El 29 de mayo recibí el bautismo de lenguas. Mi alma vibraba. No sabía explicarlo con palabras humanas. Era como si el Espíritu Santo hablara a través de mí, como si el cielo se abriera dentro de mi boca. Sentí una presencia intensa, blanca, envolvente. Me vi vestido con una túnica blanca, como tantas veces en mis visiones. Supe que, a pesar de mis errores, la paciencia con la que había soportado enfermedad y soledad era el receptáculo donde Dios derramaba su poder.

 

No todo era fácil. Fui traicionado por personas en las que confiaba. No todas por maldad, algunas por miedo, por ignorancia. Pero entendí que la traición no nace del hombre, sino de espíritus que se rebelan contra el plan de Dios. Por eso, perdoné. A todos. Porque el perdón es el arma más poderosa contra el enemigo.

 

Declaré que no aceptaba más pactos que la sangre de Cristo. Ninguna institución ni autoridad humana tenía poder sobre mi alma. Solo Dios. Y bajo su autoridad, toda rodilla se dobla. Empecé a escribir mis revelaciones, mis visiones, mis batallas. Descubrí que cuando escribía, me sanaba. Que poner por escrito lo que el Espíritu me mostraba era ordenar la luz. Era darle forma al río que hablaba dentro de mí.

 

Aquel año fue un tiempo de purificación, de lucha y renacimiento. Tuve que vaciarme de lo viejo para ser lleno del Espíritu.

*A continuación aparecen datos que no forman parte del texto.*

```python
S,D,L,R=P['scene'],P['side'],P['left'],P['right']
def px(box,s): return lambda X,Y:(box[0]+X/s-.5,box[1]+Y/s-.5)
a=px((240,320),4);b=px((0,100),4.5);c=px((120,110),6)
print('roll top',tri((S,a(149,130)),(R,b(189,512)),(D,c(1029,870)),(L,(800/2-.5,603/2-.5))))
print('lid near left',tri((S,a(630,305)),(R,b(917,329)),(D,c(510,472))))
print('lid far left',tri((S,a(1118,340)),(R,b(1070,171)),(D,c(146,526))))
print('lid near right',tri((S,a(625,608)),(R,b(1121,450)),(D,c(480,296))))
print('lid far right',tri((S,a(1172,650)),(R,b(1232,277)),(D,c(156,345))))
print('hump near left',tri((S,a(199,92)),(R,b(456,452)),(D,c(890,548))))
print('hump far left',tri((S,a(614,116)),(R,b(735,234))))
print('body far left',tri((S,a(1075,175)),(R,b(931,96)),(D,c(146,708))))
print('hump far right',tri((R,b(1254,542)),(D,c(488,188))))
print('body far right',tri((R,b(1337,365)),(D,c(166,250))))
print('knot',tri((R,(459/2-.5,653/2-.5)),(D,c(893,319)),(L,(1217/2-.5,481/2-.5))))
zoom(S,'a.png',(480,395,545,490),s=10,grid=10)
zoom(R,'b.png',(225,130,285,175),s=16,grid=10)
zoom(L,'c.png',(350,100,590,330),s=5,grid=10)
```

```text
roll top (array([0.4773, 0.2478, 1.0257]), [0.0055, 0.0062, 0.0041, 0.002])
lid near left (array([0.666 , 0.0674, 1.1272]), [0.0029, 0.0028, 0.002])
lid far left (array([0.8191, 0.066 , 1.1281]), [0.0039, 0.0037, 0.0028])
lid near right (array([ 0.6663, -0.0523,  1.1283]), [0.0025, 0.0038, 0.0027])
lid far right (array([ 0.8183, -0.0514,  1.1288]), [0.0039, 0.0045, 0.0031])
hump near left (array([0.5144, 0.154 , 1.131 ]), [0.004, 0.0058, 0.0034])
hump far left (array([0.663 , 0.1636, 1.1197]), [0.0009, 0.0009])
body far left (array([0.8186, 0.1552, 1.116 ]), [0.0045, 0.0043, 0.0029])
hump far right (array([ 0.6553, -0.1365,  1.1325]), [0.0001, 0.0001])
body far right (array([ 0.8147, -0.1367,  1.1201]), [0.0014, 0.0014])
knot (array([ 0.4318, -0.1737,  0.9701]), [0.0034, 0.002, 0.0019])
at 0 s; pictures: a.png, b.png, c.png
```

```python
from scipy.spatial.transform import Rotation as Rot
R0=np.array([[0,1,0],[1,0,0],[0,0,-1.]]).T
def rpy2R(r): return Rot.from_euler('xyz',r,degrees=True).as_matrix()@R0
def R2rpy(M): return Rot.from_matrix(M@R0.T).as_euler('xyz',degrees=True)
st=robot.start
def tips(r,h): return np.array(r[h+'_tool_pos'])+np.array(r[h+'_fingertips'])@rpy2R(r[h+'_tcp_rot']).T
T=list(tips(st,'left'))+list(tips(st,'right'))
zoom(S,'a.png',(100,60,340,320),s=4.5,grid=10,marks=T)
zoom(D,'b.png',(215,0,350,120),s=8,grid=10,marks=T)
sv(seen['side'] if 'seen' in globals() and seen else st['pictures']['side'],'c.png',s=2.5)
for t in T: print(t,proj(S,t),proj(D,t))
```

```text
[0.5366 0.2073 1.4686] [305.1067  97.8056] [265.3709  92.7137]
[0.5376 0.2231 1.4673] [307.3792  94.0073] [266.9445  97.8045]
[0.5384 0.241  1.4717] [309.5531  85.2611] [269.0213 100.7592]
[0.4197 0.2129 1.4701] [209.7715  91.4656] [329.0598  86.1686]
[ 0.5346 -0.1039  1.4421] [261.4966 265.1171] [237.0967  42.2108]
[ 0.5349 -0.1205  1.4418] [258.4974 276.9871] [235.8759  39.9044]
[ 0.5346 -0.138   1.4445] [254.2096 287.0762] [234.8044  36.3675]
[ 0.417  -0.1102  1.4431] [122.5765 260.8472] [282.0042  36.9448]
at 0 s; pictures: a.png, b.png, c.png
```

Comprendí que la unción no depende de cuán perfectos seamos, sino de cuánto resistimos por amor, de cuánto perseveramos en medio del valle. Y aunque a veces me sentía sin fuerzas, repetía una frase que me daba alivio: “Yo tengo paz y reposo en mi conciencia, y ante Dios.”

 

Y así sigo. Porque no fui yo quien eligió el camino. Fue Dios quien me escogió, y si Él me quiere usar, no puedo resistirme. Soy vaso de barro, sí… pero lleno de Su gloria. Y sé que lo mejor aún está por venir.